DSP lideri Ecevit’e göre hedef laik Cumhuriyet’ti. Bu arada gazeteler Refah Partili yöneticilerin de 19 Mayıs törenlerini izlemeye geldiğini vurguluyordu. Örtülü ödenek dolayısıyla iyice köşeye sıkışan Çiller, çareyi Erbakan’la dirsek temasında buluyordu.

GENELKURMAY’DAN İRTİCA UYARISI

Yıllar yılı propaganda kokacak yayınlar başlıyordu. Gündemde yine Taksim’e cami projesi vardı. Bu haberler ve yaşananlar gizli yapılanma ve ordu içinde şekillenen cuntalar için bulunmaz fırsattı. Köşe yazarları, daha ilk günlerden itibaren darbeyi köşelerinde dillendirmeye başlamışlardı.

Temmuz ayının tam ortasında “İşte olay anlaşma” manşetini okuduk. İmzalandığı günden beri Arap dünyasının tepkisini çeken Türkiye-İsrail askerî eğitim anlaşmasından bahsediliyordu. Haberin detayında: “Refah Partisi Genel Başkanı Erbakan’ın “iktidara gelince yırtıp atacağız” dediği ve Türkiye adına Genelkurmay 2. Başkanı Orgeneral Çevik Bir, İsrail adına ise Savunma Bakanlığı Genel Direktörü Ivry David imzaladı” deniliyordu. Ülkenin hızla ilerlediği yön artık belli olmuştu.

Bu arada ülke bir infazla daha irkiliyordu. Kumarhaneler kralı Ömer Lütfi Topal, otomatik silâhların kullanıldığı bir saldırıda öldü.

BASIN DARBE HAVASINA GİRİYORDU

Artık siyasî gündem ateşten günler yaşıyordu. Ağustos ayının ortalarında Başbakan Erbakan İran’a gidiyordu. 70 yıllık imajımız güme gidiyor manşetiyle verilen haberde “Erbakan, kısa başbakanlık döneminde Türkiye’nin 70 yıllık Cumhuriyet tarihi boyunca geliştirdiği çağdaş - Batılı imajını sarsmaya başladı” deniliyordu.
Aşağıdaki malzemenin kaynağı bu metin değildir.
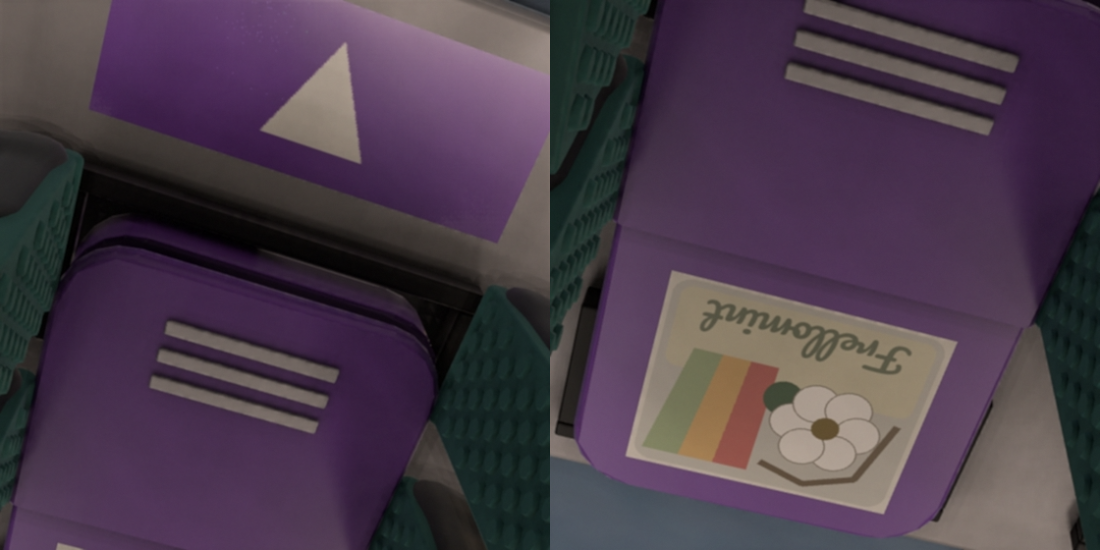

İstanbul’da Hava Harp Okulu’nun açılış töreninde ilk ders laikliğe ayrılmıştı. Bu törende yapılan açıklama çok önemliydi: “Diplomasi yoluyla soruna çözüm getirilmezse ondan sonra değişik kademeler var onlar uygulanır yani ama şimdi bakın tekrar söylüyorum, devlet milletle harp etmek istemez, harp iyi bir şey değildir. Dolayısıyla kriz yönetimi ile sorunları çözmek en iyi hal tarzı olarak düşünüyorum, ama kriz yönetimi ile çözülmezse müteakip safhalar uygulanır.”

ACZMENDİLER ORTAYA ÇIKTI

Artık Türkiye’de bir Aczmendi gerçeği vardı. Ve Deniz Baykal’a göre hükümetten güç alıyorlardı. Aralık ayının son günlerinde “Böyle basıldılar” manşeti öne çıktı. Haberin detayında “Aczmendilerin aylardır firarda olan lideri Müslüm Gündüz, müridinin 24 yaşındaki kızıyla bir evde yarı çıplak durumda polis tarafından basıldı” deniliyordu. 1997 yılı Susurluk ifadeleri, Aczmendiler ve protestolarla başladı. Ancak o günlerde en iyi reyting Fadime’nin günlüğündeydi. Bunu ne yazık ki köşe yazarları dile getiriyor, bazı şeyler sürekli ısıtılıp okuyucunun önüne getiriliyordu. Aczimendi gerçeği ise yıllar sonra başlatılan Ergenekon soruşturması kapsamında ortaya çıkıyordu.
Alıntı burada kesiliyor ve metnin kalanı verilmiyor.